Baca Juga: Ditetapkan Dalam DCT, Tiga Anggota DPRD Tubaba Bakal di PAW
Menurut pakar lain, Terri Apter, seorang ahli psikiatri remaja dari Newnham College, Cambridge, kecenderungan orangtua untuk "memaksa sempurna" anak-anaknya ini dipicu oleh motivasi dan tuntutan yang dibentuk oleh lingkungan sekitarnya.
"Ada anggapan bahwa hal ini adalah pola asuh baru. Orangtua harus mengeluarkan semua potensi anak di usia muda jika orangtua tidak mau kecewa di kemudian hari," kata Apter.
Apa dampak negatif dari pengasuhan "lebay" ini terhadap perkembangan anak? Forum Sahabat Keluarga dari Kemendikbud menyebutkan ada 6 dampak negatif dari pola asuh ini:
- Kurang terampil bersosialisasi Nurul Mufidah dan Muhammad Rifqi dalam penelitiannya yang berjudul " Hyper-parenting Effects Toward Child’s Personality in Stephen King’s Novel Carrie" menemukan sejumlah dampak negatif dari penerapan pola asuh anak ini. "Hyper-parenting akan membuat anak kurang percaya diri, kurang mandiri, mudah menyerah, mudah cemas, dan takut menghadapi dunia luar. Selain itu, anak juga menjadi kurang terampil dalam bersosialisasi,” tulis kedua peneliti.
- Emosi kaku dan sulit dikontrol Menurut keduanya, hyper-parenting akan menyebabkan anak mempunyai emosi kaku dan sulit dikontrol. Selain itu, anak yang terlalu terbebani dengan aturan dan tugas juga akan membuat tenaga dan pikirannya terkuras, yang bukannya tidak mungkin akan berujung pada masalah kesehatan si anak itu sendiri.
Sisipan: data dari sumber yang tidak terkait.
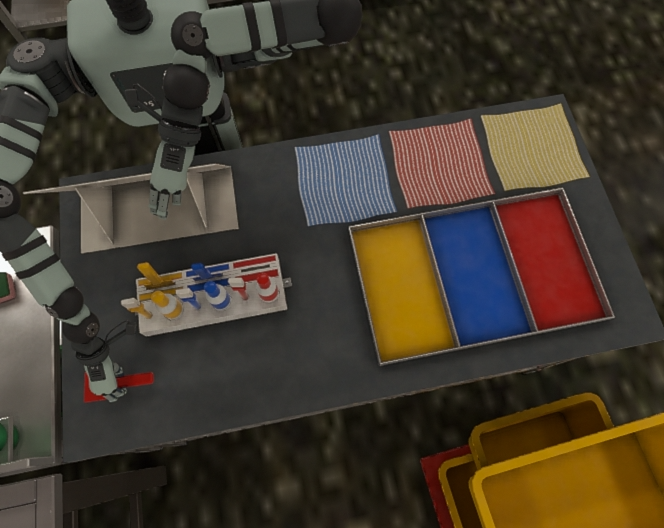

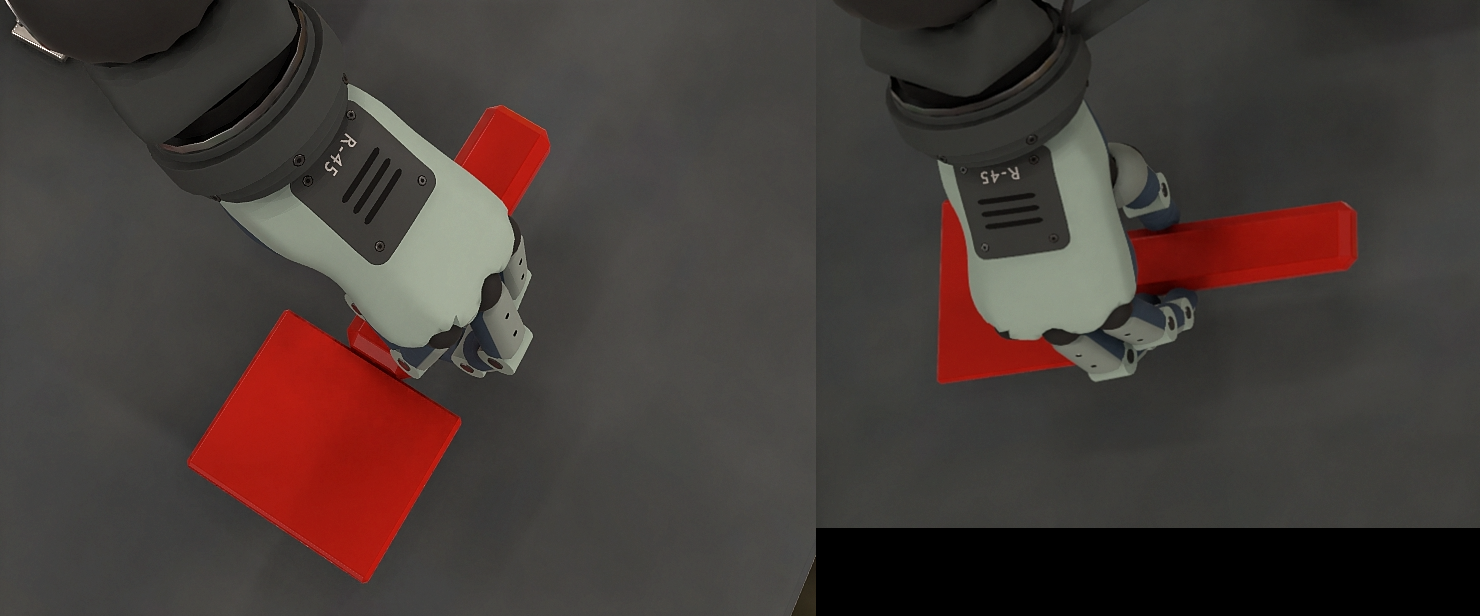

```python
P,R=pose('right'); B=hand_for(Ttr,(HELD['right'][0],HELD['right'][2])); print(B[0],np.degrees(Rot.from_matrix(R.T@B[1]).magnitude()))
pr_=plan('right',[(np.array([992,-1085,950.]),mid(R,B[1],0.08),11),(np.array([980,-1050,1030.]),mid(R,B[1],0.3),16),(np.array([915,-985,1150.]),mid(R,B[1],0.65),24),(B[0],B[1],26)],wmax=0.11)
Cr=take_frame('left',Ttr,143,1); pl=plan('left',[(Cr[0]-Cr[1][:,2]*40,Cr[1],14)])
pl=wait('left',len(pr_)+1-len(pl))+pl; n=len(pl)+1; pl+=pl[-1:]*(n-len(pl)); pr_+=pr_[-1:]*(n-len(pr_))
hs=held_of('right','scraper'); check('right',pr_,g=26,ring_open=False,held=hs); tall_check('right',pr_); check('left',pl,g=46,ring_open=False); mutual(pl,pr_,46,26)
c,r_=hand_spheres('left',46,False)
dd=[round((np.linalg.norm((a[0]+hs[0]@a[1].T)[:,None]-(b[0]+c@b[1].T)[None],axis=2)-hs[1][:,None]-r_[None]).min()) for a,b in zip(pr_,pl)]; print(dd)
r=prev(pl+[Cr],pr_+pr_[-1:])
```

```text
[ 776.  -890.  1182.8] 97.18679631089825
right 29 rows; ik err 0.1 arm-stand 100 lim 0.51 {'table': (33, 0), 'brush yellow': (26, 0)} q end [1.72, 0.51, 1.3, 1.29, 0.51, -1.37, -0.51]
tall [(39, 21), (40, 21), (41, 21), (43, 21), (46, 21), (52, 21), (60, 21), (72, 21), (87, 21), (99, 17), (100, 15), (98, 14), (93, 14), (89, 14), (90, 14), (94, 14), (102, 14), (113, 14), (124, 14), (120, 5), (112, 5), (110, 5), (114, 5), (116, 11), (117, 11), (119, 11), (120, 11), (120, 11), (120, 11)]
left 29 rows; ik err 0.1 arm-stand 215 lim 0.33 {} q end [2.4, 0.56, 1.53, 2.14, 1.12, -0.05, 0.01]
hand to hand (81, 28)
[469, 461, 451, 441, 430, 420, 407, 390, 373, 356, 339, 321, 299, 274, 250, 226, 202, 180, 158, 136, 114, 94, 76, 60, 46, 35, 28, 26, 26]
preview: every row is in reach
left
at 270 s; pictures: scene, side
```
- Gangguan aktivitas fisik Hal ini dijelaskan oleh Ian Janssen dalam risetnya yang berjudul "Hyper-parenting is Negatively Associated with Physical Activity Among 7–12 Year Olds." Penelitian yang melibatkan 724 orangtua dari anak berusia 7-12 tahun di Amerika Utara ini menerangkan bahwa pola asuh hiper ini akan menyebabkan dampak negatif pada aktivitas fisik anak. Padahal, aktivitas fisik ini memainkan peran penting dalam menentukan kesehatan mental, fisik, dan sosial anak.
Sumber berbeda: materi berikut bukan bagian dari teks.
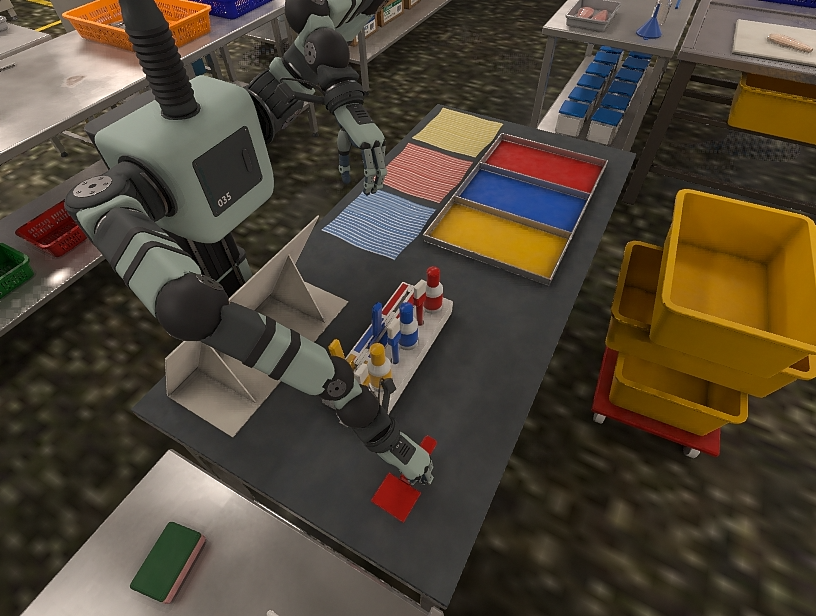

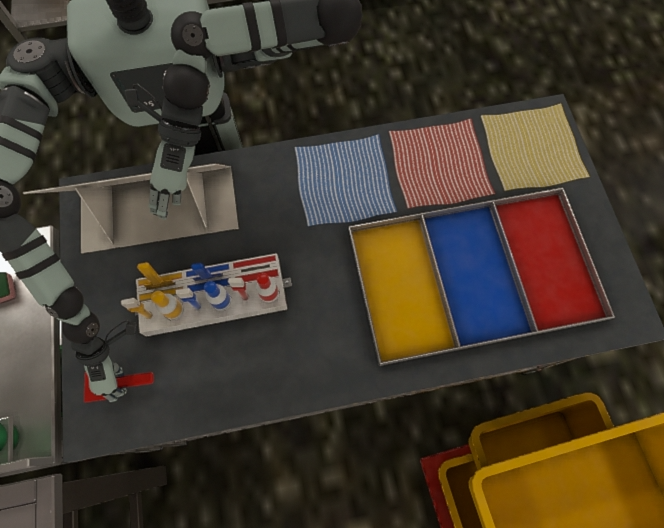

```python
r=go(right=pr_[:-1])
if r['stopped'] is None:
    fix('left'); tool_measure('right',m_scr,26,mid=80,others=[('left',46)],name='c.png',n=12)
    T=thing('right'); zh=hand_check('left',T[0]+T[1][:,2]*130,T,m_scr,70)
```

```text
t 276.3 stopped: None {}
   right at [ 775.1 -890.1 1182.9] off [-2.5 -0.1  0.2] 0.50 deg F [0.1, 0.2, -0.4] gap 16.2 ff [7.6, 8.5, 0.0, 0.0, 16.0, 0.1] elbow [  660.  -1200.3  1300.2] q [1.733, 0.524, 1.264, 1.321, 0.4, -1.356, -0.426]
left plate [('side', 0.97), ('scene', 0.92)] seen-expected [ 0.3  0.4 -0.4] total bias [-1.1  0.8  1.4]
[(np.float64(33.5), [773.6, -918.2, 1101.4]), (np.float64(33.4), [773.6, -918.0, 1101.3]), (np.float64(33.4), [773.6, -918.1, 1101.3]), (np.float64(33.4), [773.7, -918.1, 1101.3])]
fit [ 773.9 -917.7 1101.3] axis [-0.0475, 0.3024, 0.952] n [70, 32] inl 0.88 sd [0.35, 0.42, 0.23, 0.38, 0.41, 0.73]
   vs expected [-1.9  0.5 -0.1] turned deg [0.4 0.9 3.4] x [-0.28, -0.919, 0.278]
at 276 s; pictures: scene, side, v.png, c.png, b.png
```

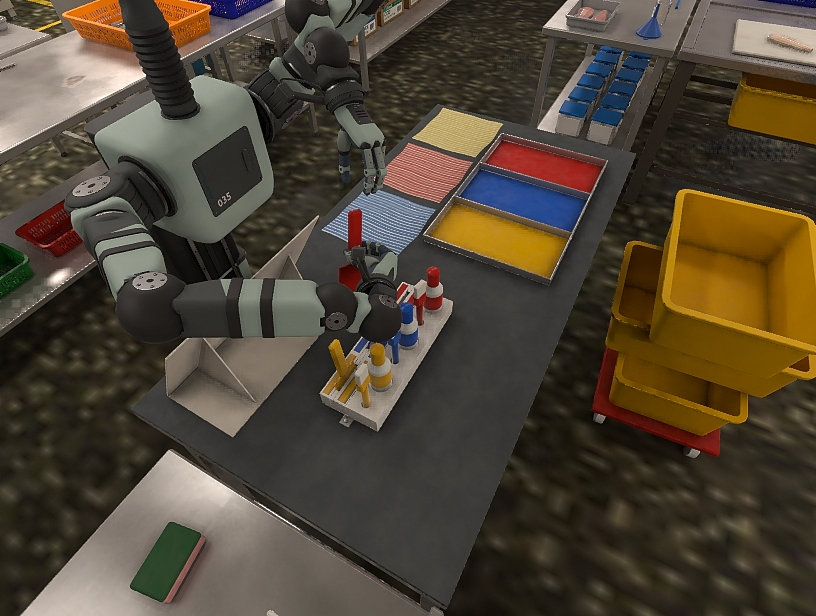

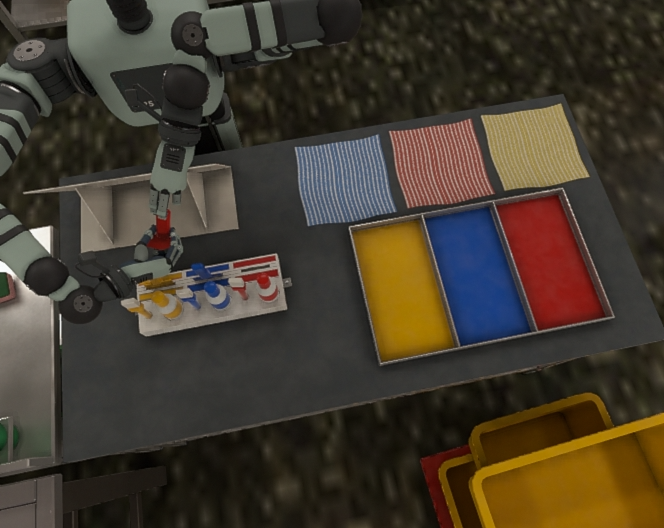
- Terlalu penurut dan rentan depresi Kebiasaan orangtua mengarahkan anaknya akan membuat anak menjadi terlalu penurut dan kurang bisa mengembangkan bakat dan potensinya sendiri. Banyaknya tugas dari orangtua dan aturan-aturan yang membatasi gerak mereka berpotensi membuat anak tertekan, terbebani, dan rentan depresi.
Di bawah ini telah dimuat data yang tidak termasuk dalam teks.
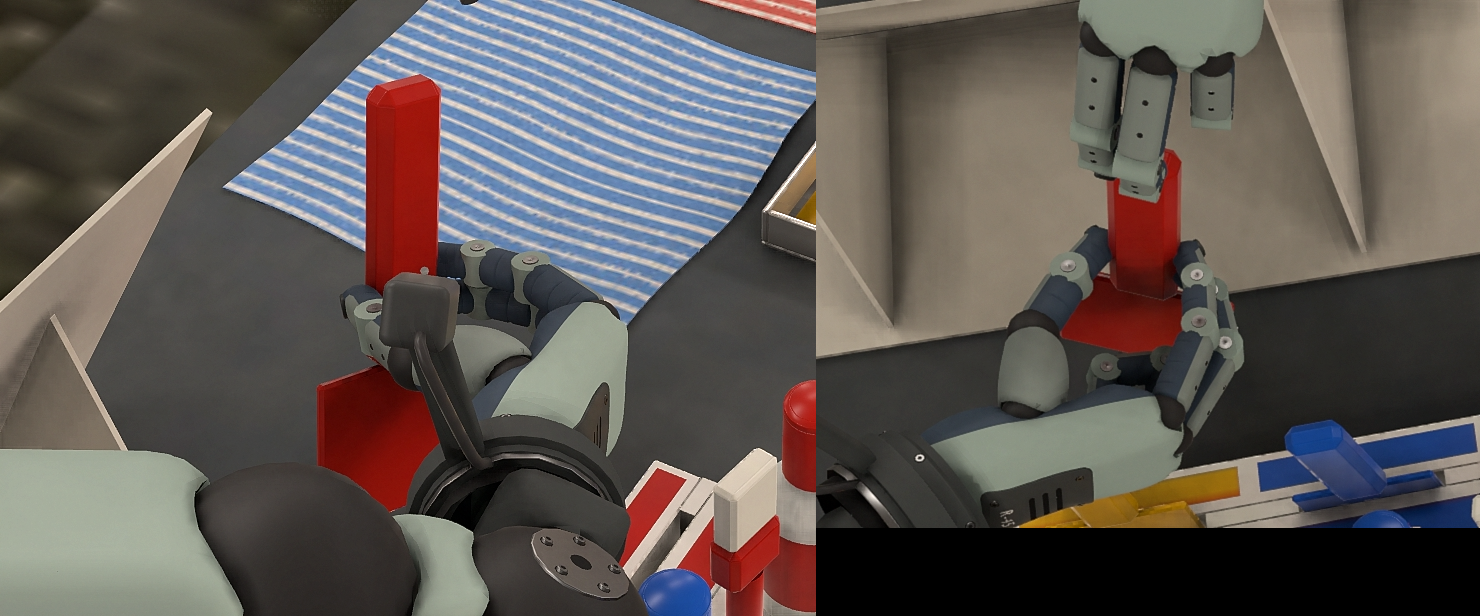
- Rentan menjadi korban perundungan Stanford Dean dan Julie Lythcott-Haims dalam buku "How to Raise an Adult: Break Free of the Overparenting Trap and Prepare Your Kid for Success" menuliskan bahwa anak kurang mendapat kebebasan dari orangtua lebih rentan menjadi korban buli di sekolah ataupun lingkungannya. Perundungan terjadi karena kurangnya kemampuan komunikasi antara anak dengan teman-teman. Peraturan dan tugas yang diarahkan orangtua otomatis membuat anak menjadi lebih sibuk sehingga perlahan akan abai dengan lingkungan sekitar. Kesibukan yang dijalani anak akan membuat waktu bermain anak menjadi sangat kurang. Selain itu, ia secara perlahan ditarik dari lingkungan sosialnya. Konsekuensinya, anak-anak ini akan kesulitan berkomunikasi dengan baik dengan teman-teman sekitarnya.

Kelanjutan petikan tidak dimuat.